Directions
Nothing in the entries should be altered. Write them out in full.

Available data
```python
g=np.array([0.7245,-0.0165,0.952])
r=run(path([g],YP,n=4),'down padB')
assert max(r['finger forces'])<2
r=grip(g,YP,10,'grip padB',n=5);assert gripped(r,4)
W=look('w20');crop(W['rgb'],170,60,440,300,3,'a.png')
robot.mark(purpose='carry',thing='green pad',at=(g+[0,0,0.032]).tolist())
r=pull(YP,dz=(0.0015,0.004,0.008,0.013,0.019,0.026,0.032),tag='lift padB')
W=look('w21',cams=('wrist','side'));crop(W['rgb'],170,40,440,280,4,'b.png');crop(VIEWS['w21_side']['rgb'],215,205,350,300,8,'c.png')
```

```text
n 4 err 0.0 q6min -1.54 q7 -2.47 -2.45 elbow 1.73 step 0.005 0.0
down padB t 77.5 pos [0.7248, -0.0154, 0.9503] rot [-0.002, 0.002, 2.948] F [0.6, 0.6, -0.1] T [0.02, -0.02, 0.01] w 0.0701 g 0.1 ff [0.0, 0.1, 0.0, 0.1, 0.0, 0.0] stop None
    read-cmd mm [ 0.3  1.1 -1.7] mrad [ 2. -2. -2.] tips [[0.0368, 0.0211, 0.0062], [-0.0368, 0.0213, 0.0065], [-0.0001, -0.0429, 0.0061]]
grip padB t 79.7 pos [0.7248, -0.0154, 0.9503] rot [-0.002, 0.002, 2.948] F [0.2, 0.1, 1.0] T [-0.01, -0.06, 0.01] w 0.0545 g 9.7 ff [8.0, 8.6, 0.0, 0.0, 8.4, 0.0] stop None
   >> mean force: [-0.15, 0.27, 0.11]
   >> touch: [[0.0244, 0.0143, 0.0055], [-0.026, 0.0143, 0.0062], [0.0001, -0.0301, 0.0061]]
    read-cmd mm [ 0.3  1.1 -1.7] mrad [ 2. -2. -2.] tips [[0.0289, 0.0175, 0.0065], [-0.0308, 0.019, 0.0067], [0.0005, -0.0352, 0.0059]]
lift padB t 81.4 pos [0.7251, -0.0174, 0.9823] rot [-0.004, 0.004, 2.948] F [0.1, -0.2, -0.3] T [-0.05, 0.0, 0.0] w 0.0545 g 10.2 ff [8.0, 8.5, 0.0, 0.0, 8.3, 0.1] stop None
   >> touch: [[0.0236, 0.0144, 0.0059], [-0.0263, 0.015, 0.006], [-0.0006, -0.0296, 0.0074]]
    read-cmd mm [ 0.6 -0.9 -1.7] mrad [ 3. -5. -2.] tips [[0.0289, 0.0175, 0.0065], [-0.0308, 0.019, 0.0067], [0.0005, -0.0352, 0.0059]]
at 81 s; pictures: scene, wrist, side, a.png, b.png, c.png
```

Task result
```python
g=np.array([0.7245,-0.0165,0.952])
r=run(path([g],YP,n=4),'down padB')
assert max(r['finger forces'])<2
r=grip(g,YP,10,'grip padB',n=5);assert gripped(r,4)
W=look('w20');crop(W['rgb'],170,60,440,300,3,'a.png')
robot.mark(purpose='carry',thing='green pad',at=(g+[0,0,0.032]).tolist())
r=pull(YP,dz=(0.0015,0.004,0.008,0.013,0.019,0.026,0.032),tag='lift padB')
W=look('w21',cams=('wrist','side'));crop(W['rgb'],170,40,440,280,4,'b.png');crop(VIEWS['w21_side']['rgb'],215,205,350,300,8,'c.png')
```

```text
n 4 err 0.0 q6min -1.54 q7 -2.47 -2.45 elbow 1.73 step 0.005 0.0
down padB t 77.5 pos [0.7248, -0.0154, 0.9503] rot [-0.002, 0.002, 2.948] F [0.6, 0.6, -0.1] T [0.02, -0.02, 0.01] w 0.0701 g 0.1 ff [0.0, 0.1, 0.0, 0.1, 0.0, 0.0] stop None
    read-cmd mm [ 0.3  1.1 -1.7] mrad [ 2. -2. -2.] tips [[0.0368, 0.0211, 0.0062], [-0.0368, 0.0213, 0.0065], [-0.0001, -0.0429, 0.0061]]
grip padB t 79.7 pos [0.7248, -0.0154, 0.9503] rot [-0.002, 0.002, 2.948] F [0.2, 0.1, 1.0] T [-0.01, -0.06, 0.01] w 0.0545 g 9.7 ff [8.0, 8.6, 0.0, 0.0, 8.4, 0.0] stop None
   >> mean force: [-0.15, 0.27, 0.11]
   >> touch: [[0.0244, 0.0143, 0.0055], [-0.026, 0.0143, 0.0062], [0.0001, -0.0301, 0.0061]]
    read-cmd mm [ 0.3  1.1 -1.7] mrad [ 2. -2. -2.] tips [[0.0289, 0.0175, 0.0065], [-0.0308, 0.019, 0.0067], [0.0005, -0.0352, 0.0059]]
lift padB t 81.4 pos [0.7251, -0.0174, 0.9823] rot [-0.004, 0.004, 2.948] F [0.1, -0.2, -0.3] T [-0.05, 0.0, 0.0] w 0.0545 g 10.2 ff [8.0, 8.5, 0.0, 0.0, 8.3, 0.1] stop None
   >> touch: [[0.0236, 0.0144, 0.0059], [-0.0263, 0.015, 0.006], [-0.0006, -0.0296, 0.0074]]
    read-cmd mm [ 0.6 -0.9 -1.7] mrad [ 3. -5. -2.] tips [[0.0289, 0.0175, 0.0065], [-0.0308, 0.019, 0.0067], [0.0005, -0.0352, 0.0059]]
at 81 s; pictures: scene, wrist, side, a.png, b.png, c.png
```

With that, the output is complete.